Pour Christian Frantzen et Roland Quetsch, il est évident que la culture en général et les arts plastiques en particulier participent de ce nation branding que le ministère de l’Économie est en train d’élaborer. Mais comme les conditions de vie et le marché immobilier sont ce qu’ils sont au Luxembourg, et parce qu’il serait irresponsable de réduire l’art à un produit comme un autre (qui ne devrait dépendre que du marché privé), il serait de la responsabilité de l’État de soutenir les artistes. Leurs idées sont nombreuses et multiples, cela va de réductions fiscales en passant par la stimulation du marché jusqu’à la professionnalisation des études universitaires en arts plastiques et, surtout, des soutiens directs et indirects pour augmenter le nombre d’ateliers d’artistes. Ainsi, des incitations fiscales pourraient encourager des entreprises soit à mettre à disposition des espaces inutilisés dont ils disposent, soit à en sponsoriser. « Mais la meilleure idée serait que l’État mette la main à la poche et finance un bâtiment d’ateliers, soit à construire, soit à réhabiliter, explique Roland Quetsch. Certes, cela coûterait entre cinq et dix millions d’euros, mais ce serait un investissement unique, qui pourrait réellement changer la situation de la création au Luxembourg. » On se souviendra de l’exemple des arts vivants, où l’association États d’urgence, constituée de plusieurs petites troupes de théâtre et de danse, a dû batailler pendant des décennies avant de voir s’achever le chantier (financé par le ministère de la Culture) de la Banannefabrik à Bonnvoie, un espace de répétition et de création qui a changé la vie de beaucoup d’artistes en améliorant considérablement leurs conditions de travail. Les ateliers du ministère de la Culture à Bourg-linster, ouverts l’année dernière, ont été immédiatement occupés, parfois même par deux artistes qui se partagent un des espaces – et la liste des artistes qui aimeraient en profiter est déjà longue. Idem pour les rares résidences à l’étranger, comme à Paris ou Tokyo : les appels à candidatures génèrent immédiatement de (trop) nombreuses réponses.

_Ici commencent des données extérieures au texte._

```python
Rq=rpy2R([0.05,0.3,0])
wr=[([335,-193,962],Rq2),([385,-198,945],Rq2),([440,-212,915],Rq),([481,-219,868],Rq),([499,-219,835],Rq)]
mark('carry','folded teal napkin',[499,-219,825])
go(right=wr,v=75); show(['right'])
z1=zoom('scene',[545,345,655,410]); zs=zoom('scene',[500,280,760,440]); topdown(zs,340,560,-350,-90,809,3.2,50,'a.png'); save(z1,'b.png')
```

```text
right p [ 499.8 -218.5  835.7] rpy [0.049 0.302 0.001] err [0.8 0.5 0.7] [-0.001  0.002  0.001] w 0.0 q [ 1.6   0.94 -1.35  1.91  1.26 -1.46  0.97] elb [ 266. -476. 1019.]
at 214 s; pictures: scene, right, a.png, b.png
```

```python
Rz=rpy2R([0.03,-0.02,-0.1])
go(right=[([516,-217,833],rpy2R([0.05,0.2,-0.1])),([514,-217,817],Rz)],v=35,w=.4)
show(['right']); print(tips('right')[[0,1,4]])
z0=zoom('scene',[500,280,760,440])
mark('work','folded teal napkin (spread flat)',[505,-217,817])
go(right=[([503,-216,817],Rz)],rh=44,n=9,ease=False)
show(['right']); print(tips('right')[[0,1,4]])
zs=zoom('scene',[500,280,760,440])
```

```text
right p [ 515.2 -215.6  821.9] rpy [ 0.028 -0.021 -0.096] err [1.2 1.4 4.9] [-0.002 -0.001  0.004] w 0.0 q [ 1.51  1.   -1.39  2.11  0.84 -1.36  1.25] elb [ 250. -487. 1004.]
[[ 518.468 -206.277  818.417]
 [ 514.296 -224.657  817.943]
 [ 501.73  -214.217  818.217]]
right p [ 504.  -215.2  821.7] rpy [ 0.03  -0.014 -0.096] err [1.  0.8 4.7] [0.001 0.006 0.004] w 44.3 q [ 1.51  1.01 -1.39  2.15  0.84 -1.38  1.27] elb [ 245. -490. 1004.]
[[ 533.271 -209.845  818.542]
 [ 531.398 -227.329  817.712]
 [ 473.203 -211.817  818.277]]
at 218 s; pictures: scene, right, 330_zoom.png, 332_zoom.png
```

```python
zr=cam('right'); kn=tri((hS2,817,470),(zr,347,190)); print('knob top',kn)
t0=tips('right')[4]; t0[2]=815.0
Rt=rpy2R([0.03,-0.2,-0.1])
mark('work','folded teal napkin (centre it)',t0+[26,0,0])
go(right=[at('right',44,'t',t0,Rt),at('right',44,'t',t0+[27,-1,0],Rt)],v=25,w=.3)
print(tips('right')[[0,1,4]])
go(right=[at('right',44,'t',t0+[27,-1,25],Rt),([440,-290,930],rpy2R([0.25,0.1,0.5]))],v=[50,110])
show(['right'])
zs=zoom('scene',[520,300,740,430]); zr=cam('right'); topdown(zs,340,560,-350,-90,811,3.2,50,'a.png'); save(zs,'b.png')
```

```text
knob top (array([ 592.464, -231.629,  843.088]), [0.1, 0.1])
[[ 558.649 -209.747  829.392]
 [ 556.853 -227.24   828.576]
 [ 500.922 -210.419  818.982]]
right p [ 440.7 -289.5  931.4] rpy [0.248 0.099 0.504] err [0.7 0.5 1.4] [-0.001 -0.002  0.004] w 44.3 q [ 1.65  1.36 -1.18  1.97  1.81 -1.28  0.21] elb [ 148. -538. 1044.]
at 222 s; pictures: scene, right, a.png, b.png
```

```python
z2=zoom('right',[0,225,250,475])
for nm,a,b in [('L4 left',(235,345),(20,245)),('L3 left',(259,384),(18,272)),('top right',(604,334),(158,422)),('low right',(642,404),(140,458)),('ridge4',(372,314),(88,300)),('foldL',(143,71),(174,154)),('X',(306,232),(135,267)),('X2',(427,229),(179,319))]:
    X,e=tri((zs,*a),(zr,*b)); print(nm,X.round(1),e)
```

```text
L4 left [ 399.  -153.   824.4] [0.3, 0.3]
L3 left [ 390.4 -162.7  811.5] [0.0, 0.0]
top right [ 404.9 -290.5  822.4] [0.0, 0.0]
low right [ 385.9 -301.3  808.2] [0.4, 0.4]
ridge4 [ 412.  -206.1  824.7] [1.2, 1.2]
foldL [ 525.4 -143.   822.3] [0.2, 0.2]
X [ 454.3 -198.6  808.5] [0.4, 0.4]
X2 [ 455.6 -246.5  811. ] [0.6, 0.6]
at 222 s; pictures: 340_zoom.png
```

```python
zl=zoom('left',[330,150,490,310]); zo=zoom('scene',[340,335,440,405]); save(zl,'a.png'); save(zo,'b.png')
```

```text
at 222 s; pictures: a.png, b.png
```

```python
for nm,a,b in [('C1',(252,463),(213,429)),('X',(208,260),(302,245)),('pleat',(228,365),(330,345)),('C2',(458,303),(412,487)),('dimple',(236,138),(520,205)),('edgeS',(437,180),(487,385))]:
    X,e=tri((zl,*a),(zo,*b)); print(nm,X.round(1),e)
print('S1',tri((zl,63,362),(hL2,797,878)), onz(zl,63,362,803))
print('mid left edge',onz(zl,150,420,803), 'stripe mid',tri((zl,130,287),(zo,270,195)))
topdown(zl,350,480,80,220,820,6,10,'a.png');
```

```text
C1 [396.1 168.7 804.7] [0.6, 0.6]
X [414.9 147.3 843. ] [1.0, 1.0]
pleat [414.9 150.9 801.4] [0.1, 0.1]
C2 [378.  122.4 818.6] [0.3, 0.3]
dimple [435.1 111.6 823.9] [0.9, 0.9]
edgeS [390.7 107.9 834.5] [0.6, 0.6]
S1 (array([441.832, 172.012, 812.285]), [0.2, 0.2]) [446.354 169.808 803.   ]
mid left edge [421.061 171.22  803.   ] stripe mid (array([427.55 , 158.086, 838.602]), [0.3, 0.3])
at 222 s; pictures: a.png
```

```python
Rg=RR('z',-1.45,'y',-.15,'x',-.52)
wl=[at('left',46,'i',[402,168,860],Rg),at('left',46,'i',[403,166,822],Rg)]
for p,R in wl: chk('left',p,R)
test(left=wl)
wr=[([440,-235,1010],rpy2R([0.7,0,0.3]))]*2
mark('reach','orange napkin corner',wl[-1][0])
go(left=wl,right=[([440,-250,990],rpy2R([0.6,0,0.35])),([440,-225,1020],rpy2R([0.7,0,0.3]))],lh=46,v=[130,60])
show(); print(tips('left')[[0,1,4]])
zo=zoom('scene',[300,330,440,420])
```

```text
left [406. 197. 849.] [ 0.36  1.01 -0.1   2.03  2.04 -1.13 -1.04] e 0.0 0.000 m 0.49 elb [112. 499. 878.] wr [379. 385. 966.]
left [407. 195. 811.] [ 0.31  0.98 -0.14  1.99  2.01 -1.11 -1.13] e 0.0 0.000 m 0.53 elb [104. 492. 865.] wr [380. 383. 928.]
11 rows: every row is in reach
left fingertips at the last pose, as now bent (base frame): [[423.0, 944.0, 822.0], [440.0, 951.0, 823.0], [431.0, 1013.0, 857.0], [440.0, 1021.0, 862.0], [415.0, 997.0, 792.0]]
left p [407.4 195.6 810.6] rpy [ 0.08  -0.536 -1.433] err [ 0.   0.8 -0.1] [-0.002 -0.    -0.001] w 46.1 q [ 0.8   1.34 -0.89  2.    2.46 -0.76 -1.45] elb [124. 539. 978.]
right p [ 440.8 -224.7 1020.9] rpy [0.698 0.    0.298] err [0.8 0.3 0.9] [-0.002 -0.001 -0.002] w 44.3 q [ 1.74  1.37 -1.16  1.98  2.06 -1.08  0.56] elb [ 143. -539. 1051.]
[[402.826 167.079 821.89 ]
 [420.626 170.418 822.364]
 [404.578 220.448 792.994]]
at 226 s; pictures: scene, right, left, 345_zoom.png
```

La plus grosse partie des propositions du duo Frantzen/Quetsch concerne le soutien direct des arts plastiques, notamment financier : cartes de réduction à l’entrée des musées, soutien logistique, financier et stratégique pour les galeries autochtones qui exposent des artistes luxembourgeois et soutiennent leur rayonnement international ; création d’un bureau export, à l’image de ce que fait Music:LX dans le domaine musical ; introduction d’une commission d’acquisition centralisée de l’art national ou création de sections spécifiques dédiées aux arts plastiques nationaux dans les musées et espaces d’exposition… La liste est longue et les propositions maximalistes. Le plus frappant y est cet appel désespéré à plus d’attention de la part des pouvoirs publics quels qu’ils soient pour les arts plastiques. Les artistes souffrent visiblement de l’absence de regard des directeurs d’institutions publiques, de leurs conservateurs, de la presse, et, au final, aussi du public. « Beaucoup de ces décideurs ne savent même pas ce que font les artistes luxembourgeois, regrette Christian Frantzen. Ils ne viennent même pas voir dans nos ateliers ou lors de nos vernissages ». Que le directeur artistique du Casino Luxembourg, Kevin Muhlen, et la responsable du programme de soutien aux artistes luxembourgeois, Bettina Heldenstein, aient annoncé qu’ils feront le tour des ateliers pour définir eux-mêmes, d’ici printemps 2016, quels artistes se verront accorder une présence dans leur salle de documentation est alors déjà applaudi des deux mains par les artistes.